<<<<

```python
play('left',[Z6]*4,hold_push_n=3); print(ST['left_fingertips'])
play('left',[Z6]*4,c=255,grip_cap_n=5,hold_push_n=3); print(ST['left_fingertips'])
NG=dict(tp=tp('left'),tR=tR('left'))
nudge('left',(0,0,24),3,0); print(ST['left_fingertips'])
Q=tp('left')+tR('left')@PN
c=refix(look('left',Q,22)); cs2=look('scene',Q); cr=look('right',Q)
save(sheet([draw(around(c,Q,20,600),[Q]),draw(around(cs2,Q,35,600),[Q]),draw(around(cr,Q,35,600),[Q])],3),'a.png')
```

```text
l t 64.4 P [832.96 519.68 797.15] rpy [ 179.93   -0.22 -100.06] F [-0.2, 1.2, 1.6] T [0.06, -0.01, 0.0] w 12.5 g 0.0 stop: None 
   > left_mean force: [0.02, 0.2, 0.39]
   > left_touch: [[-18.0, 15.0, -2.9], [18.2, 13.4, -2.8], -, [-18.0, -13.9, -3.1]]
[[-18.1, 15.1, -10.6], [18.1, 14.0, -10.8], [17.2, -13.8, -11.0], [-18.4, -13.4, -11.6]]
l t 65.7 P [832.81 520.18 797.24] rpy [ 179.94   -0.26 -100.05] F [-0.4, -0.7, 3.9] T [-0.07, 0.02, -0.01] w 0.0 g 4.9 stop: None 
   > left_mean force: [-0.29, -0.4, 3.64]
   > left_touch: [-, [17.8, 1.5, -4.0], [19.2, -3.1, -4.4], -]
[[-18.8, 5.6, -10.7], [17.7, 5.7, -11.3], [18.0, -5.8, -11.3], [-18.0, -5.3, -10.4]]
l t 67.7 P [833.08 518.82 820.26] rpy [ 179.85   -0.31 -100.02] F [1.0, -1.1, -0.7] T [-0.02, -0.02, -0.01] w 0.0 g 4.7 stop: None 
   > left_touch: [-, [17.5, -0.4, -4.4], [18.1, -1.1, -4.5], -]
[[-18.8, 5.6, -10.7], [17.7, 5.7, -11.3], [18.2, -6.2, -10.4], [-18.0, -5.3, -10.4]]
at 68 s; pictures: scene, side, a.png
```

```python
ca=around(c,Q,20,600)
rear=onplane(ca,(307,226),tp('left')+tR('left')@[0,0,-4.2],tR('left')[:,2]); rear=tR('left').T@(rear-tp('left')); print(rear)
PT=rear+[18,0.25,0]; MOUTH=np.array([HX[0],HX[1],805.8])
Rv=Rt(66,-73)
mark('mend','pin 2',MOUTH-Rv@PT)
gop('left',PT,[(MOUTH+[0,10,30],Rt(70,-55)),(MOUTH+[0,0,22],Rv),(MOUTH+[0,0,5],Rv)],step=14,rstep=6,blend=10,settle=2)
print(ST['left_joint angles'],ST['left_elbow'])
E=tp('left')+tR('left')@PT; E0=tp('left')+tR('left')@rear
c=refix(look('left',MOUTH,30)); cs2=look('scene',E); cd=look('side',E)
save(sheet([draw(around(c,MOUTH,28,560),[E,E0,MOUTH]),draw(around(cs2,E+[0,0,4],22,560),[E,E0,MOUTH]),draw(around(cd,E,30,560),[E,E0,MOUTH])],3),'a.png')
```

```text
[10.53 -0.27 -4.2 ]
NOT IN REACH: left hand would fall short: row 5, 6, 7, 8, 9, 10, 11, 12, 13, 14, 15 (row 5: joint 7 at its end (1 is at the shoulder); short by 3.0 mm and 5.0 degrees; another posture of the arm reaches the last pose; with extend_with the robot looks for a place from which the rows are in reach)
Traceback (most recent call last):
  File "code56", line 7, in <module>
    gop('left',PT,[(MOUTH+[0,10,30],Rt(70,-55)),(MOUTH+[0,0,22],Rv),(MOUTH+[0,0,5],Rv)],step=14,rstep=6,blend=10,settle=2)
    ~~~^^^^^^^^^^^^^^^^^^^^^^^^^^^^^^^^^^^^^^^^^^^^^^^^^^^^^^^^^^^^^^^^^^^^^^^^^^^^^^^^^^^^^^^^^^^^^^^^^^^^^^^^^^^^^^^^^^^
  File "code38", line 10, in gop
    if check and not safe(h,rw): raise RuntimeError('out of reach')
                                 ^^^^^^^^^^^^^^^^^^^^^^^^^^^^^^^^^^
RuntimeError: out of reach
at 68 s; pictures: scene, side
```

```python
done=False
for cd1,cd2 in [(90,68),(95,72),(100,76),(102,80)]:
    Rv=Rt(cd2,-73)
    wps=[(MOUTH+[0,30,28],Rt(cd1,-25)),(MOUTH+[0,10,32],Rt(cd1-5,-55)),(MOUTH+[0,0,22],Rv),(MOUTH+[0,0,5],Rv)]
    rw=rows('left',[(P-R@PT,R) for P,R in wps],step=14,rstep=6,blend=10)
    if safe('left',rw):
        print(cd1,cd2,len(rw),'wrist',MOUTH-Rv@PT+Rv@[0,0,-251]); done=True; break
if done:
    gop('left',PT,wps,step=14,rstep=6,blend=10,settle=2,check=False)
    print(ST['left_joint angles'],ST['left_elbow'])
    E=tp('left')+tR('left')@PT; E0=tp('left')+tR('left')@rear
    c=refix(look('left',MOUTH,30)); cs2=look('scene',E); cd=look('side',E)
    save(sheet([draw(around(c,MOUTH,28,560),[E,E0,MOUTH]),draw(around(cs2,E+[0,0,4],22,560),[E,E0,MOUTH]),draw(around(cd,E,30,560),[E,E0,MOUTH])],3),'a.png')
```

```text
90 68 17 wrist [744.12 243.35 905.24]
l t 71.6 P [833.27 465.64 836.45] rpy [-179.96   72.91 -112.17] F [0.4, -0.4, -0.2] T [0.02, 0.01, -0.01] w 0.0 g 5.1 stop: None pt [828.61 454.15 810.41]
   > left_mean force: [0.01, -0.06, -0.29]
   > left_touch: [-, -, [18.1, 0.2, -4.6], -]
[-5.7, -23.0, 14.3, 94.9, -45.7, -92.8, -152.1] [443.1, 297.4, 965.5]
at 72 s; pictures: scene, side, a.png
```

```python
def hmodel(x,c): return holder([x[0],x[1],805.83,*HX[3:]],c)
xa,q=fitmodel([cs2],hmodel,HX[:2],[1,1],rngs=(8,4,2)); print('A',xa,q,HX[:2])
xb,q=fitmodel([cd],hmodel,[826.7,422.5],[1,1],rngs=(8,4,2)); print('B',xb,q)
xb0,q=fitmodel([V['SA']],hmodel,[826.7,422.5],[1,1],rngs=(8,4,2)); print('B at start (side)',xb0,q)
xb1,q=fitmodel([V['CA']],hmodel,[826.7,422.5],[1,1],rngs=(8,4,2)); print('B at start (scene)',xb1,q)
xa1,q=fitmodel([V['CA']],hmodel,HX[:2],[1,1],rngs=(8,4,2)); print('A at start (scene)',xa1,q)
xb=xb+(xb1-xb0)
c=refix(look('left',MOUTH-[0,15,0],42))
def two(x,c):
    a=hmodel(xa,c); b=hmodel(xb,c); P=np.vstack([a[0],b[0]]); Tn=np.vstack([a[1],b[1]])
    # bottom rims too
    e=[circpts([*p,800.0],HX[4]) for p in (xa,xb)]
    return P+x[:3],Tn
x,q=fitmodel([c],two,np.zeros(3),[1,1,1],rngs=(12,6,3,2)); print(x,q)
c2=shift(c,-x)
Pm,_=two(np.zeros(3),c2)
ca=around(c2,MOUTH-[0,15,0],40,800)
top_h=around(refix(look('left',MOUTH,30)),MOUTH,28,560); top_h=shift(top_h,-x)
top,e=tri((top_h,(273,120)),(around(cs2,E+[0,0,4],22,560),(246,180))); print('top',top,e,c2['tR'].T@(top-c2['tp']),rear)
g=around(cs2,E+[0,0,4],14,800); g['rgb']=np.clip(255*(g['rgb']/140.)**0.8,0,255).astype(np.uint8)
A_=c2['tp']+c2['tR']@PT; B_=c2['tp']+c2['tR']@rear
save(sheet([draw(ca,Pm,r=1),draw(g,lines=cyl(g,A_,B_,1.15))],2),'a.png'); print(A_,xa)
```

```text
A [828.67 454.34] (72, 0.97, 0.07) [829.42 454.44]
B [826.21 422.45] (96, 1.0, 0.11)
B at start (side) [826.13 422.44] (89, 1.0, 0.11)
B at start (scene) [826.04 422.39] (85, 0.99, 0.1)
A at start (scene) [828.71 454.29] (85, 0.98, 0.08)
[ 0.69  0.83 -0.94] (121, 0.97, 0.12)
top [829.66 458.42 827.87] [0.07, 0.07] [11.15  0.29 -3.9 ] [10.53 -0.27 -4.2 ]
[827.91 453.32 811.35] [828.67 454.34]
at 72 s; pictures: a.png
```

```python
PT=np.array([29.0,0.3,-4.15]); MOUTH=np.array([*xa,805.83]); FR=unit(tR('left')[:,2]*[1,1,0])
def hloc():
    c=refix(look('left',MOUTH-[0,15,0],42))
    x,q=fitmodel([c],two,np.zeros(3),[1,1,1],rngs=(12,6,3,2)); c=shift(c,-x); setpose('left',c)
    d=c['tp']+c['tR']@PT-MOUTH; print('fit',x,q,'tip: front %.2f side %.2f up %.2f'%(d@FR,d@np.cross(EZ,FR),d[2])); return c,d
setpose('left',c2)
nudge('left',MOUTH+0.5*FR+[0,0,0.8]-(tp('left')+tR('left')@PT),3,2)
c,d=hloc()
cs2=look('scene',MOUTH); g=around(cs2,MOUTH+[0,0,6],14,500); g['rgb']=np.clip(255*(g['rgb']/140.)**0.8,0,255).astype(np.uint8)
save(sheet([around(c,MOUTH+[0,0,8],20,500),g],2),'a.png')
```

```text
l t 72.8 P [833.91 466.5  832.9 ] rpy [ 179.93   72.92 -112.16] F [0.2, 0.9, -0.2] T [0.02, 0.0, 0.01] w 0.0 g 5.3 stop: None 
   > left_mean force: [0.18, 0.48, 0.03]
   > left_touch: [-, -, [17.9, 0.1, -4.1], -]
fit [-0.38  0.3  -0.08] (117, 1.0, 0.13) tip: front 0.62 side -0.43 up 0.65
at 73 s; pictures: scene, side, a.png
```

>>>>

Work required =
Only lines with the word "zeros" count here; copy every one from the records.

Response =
x,q=fitmodel([c],two,np.zeros(3),[1,1,1],rngs=(12,6,3,2)); print(x,q)
Pm,_=two(np.zeros(3),c2)
    x,q=fitmodel([c],two,np.zeros(3),[1,1,1],rngs=(12,6,3,2)); c=shift(c,-x); setpose('left',c)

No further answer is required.